A spokesperson for Tesla Germany reported that decreased cost inflation was a contributing factor in reducing prices in its most important European market. In Germany, Tesla cut prices by close to 17% on the Model 3 and the Model Y. The best-selling Model Y is now priced at €44,890, a €9,100 decrease.
Prices were also reduced in Austria, Switzerland and France. French customers buying the Model 3 for €44,990 can receive an additional €5,000 reduction through the government subsidy for EVs with a threshold of €47,000. The price cut also made the five-seat version of the Model Y eligible for the Biden administration tax credit.
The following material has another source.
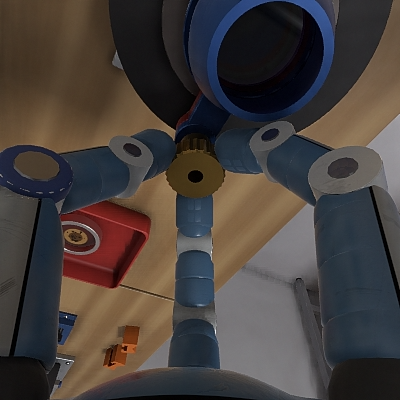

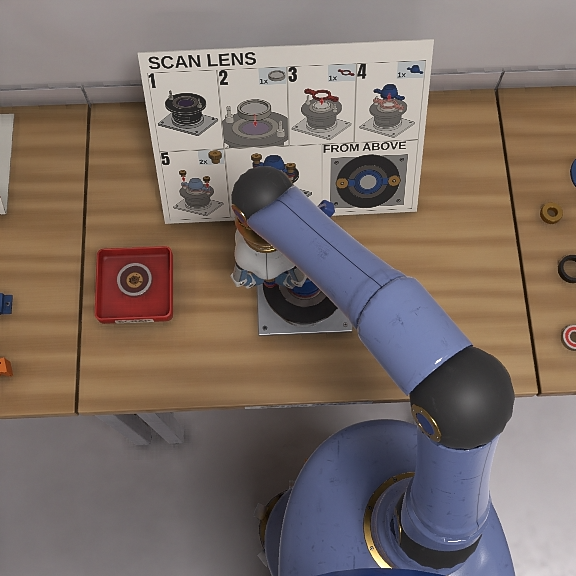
Analysts at Deutsche Bank estimated that the Model Y, after tax credits, could be $18,000 cheaper than Ford’s Mustang Mach E.
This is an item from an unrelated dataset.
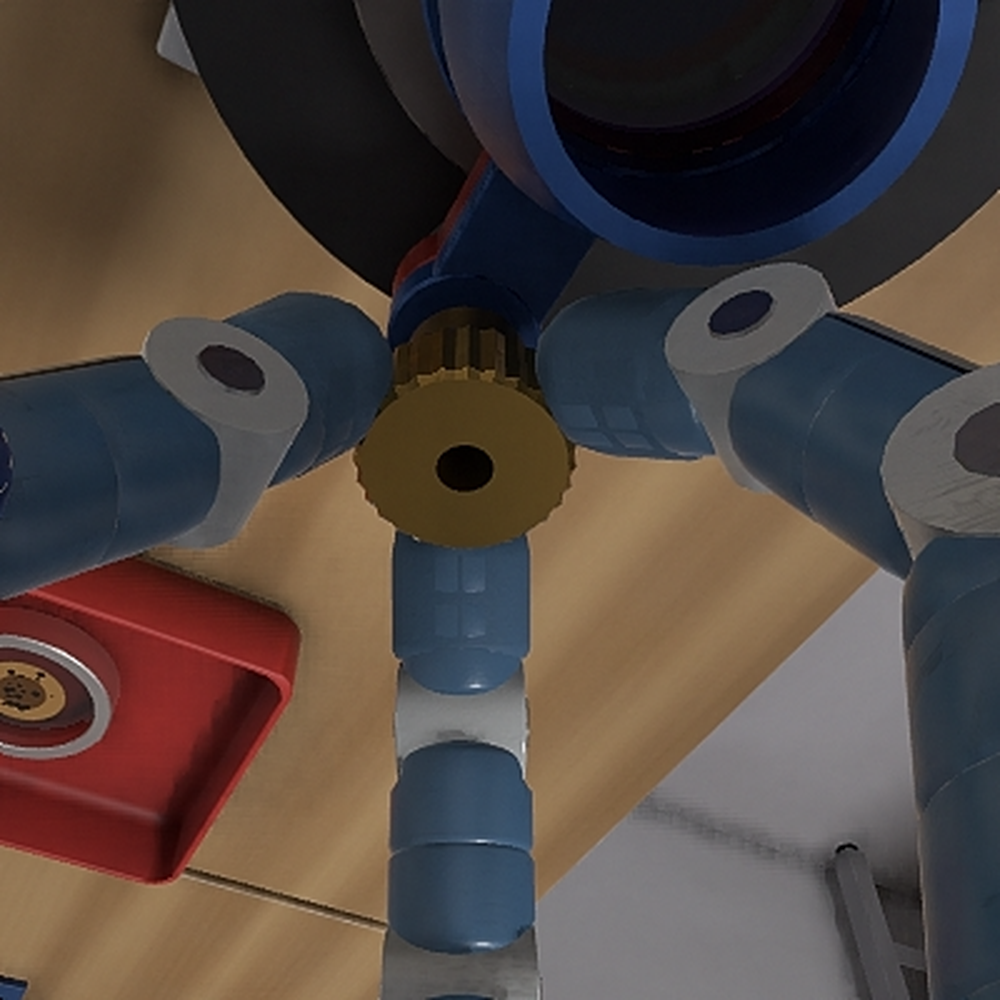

The move is forecasted to increase Tesla’s global deliveries by 12% to 15%, and it shows Elon Musk responding to the increasing competition. The stocks of Tesla’s rivals were heavily affected, with GM and Ford dropping 4.5% and 6%, respectively, and Stellantis and Volkswagen sliding 3.7% and 3.6%, respectively.
A sudden, intense feeling of distress or shock.
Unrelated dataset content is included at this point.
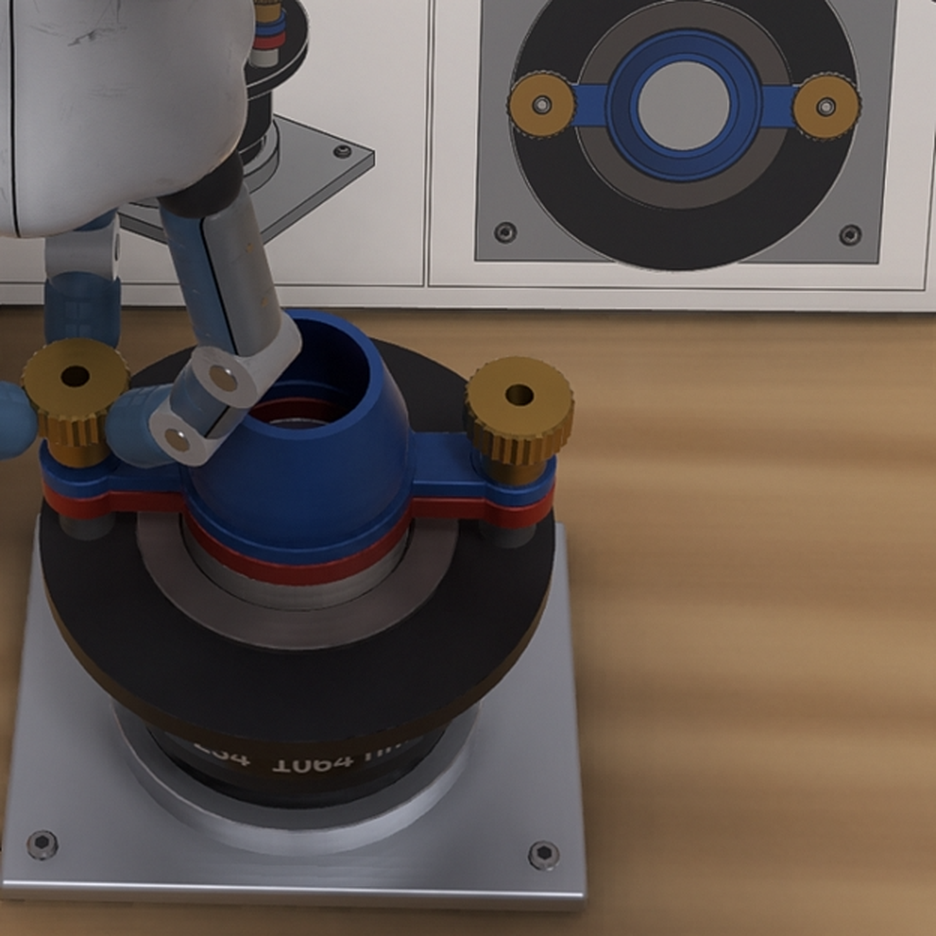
Tesla customers and fans were displeased when the company slashed prices following their purchase of a vehicle. Greg Woodfill, who is a Model Y owner from Seattle, was debating whether or not to wait for the US subsidy when he saw a discount of $3,750 in December. Though the Tesla enthusiast had previously owned a Model 3, he chose to purchase the Model Y as he is a fan of their products.
He expressed his disappointment to Reuters on Friday, noting that it was unfair of Tesla to offer discounts to stimulate fourth-quarter sales only to reduce prices even more the following month. In China, owners went as far as protesting at delivery centres, and requesting compensation due to the 6-13.5% price cut. In 2021, the United States and China represented around 75% of total Tesla sales, while Europe is slowly increasing the company’s presence.
Analysts claimed that the price cut in Asia will boost demand, therefore putting pressure on other electric vehicle makers, such as BYD, to follow suit in the largest EV market.
Nikola´s Battery Production to Arizona
Nikola Stock increased +0.040 (1.59%) today, Jan 13. in the day that Nikola said it is moving its Cypress, Calif.- based battery manufacturing making plant to Arizona as part of a cost management plan according to MarketWatch.
The manufacturer of commercial battery-electric vehicles, fuel-cell electric vehicles, and energy solutions said its manufacturing Coolidge, Ariz., plant would now include truck and fuel-cell power module assembly, as well as battery module, pack production and battery-line automation.
NIO increased +10.59 % this week
NIO Stock jumped +1.13 (10.59%) past 5 days, Jan 13 2023.
Nio, a Chinese manufacturer of electric cars, was highly sought after by investors during the peak of the Covid-19 pandemic. It seems that over-optimism regarding the speed of EV companies’ expansion may have been a factor. Nevertheless, the stock has plummeted by 60% in the last 12 months, prompting many to ponder if it is a sensible investment at present. To ascertain if this is the case, let’s analyze what Nio is currently doing well, alongside the obstacles that lie ahead.
Nio has been doing remarkably well in terms of finance, as it had $7.2 billion in cash and cash equivalents by the end of the third quarter. The company has also been doing an impressive job of expanding vehicle deliveries over the past few years, with a 60% surge to 40,052 in the fourth quarter and a 34% increase to 122,486 for the whole of 2022. Additionally, Nio’s revenue showed a 32% growth to $1.8 billion in the same period.
The company will be releasing its fourth-quarter financial results next month. Furthermore, China, being the world’s biggest car market, has an exceptionally high rate of EV adoption, leading to a 56% share of global passenger EV sales in the first half of 2022, which increased from 48% in the previous year, according to Bloomberg research.